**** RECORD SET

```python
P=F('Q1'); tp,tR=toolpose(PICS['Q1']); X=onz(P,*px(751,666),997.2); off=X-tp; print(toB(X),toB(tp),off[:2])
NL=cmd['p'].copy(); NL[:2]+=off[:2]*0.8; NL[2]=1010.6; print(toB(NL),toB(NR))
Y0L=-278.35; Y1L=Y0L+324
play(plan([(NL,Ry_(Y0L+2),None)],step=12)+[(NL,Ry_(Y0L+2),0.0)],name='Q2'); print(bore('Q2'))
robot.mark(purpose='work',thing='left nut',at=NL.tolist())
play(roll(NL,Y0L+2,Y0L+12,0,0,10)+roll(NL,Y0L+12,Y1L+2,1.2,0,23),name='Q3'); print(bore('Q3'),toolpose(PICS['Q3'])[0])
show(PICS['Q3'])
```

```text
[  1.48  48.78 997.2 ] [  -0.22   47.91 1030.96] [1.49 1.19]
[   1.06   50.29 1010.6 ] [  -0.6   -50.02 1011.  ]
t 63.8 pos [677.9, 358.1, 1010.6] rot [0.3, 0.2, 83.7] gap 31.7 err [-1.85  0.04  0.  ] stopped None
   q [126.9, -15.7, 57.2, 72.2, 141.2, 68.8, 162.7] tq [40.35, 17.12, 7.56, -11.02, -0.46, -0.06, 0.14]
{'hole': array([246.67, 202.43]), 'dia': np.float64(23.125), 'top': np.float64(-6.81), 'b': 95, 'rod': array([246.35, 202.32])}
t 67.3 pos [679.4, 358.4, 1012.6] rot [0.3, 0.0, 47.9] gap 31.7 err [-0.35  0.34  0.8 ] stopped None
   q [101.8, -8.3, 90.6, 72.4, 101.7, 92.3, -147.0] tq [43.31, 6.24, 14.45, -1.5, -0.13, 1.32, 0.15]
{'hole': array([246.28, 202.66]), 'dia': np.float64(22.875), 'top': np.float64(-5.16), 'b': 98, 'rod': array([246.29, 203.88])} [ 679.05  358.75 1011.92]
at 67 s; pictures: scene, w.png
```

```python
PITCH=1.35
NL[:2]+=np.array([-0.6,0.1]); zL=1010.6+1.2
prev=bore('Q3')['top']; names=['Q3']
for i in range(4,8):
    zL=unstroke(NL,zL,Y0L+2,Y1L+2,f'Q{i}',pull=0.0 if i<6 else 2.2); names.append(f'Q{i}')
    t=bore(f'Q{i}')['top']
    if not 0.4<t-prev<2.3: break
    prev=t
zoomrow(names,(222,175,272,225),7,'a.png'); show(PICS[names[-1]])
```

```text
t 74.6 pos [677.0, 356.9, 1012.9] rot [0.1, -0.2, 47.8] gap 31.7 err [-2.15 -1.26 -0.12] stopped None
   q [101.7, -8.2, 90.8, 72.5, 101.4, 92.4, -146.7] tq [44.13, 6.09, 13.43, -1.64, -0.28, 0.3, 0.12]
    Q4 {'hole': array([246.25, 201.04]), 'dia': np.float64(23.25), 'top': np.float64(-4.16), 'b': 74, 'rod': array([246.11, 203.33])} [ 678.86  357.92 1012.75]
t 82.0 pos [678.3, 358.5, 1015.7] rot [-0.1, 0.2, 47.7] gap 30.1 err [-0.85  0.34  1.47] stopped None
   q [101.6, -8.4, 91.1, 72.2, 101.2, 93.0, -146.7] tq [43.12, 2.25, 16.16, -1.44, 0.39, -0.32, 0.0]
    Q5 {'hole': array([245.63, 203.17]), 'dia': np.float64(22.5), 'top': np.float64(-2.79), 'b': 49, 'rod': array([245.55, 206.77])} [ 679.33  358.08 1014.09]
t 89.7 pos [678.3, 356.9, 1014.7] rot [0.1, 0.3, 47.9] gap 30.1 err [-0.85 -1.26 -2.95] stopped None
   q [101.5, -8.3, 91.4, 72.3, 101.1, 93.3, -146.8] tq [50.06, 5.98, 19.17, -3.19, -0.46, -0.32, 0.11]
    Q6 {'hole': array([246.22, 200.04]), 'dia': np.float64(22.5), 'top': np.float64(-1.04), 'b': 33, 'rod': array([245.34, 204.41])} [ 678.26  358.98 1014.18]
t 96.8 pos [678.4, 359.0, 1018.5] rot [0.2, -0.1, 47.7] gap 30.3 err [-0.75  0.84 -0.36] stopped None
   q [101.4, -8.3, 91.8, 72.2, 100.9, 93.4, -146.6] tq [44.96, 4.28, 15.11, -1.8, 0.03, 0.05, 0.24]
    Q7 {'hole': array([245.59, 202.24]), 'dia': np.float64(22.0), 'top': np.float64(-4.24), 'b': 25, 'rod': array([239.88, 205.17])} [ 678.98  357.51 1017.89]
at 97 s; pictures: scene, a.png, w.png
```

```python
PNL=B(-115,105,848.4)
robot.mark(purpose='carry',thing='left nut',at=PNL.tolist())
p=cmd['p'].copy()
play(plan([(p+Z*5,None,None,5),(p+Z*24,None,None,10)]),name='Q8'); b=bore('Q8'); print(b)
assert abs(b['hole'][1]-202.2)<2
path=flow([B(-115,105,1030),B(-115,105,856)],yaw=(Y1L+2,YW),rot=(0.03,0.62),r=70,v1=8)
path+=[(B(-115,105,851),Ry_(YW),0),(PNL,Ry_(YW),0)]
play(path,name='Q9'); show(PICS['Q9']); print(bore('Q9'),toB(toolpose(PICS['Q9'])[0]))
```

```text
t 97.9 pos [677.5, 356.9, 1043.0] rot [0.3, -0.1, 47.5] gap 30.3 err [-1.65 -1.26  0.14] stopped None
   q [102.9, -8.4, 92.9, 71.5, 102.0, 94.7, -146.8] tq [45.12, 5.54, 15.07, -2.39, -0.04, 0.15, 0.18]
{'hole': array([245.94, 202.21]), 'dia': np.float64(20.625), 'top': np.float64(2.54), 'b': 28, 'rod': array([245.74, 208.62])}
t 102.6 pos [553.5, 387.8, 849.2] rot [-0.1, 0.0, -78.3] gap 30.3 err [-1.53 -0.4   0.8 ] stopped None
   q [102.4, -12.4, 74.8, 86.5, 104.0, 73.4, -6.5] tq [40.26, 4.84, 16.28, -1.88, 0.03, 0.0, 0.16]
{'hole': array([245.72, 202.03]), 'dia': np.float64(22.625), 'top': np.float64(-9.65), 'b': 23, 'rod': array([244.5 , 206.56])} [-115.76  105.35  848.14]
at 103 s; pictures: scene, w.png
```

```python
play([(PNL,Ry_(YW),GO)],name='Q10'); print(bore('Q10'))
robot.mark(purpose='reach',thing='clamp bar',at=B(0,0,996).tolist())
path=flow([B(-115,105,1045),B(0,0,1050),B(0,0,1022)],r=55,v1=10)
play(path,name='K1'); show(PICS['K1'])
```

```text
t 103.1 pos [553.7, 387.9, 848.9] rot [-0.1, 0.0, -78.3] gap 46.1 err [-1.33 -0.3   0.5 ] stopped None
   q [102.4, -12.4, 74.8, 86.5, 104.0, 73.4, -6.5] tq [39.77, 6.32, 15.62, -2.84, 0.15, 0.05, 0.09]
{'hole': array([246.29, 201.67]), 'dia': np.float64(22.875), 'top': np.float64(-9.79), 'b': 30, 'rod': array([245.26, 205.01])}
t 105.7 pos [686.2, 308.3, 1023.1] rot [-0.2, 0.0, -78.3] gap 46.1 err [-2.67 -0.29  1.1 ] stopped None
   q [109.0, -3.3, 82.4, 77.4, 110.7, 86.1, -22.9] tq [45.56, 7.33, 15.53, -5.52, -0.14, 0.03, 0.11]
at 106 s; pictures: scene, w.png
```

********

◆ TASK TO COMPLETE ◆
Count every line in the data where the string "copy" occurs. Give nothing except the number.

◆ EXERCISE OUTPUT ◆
2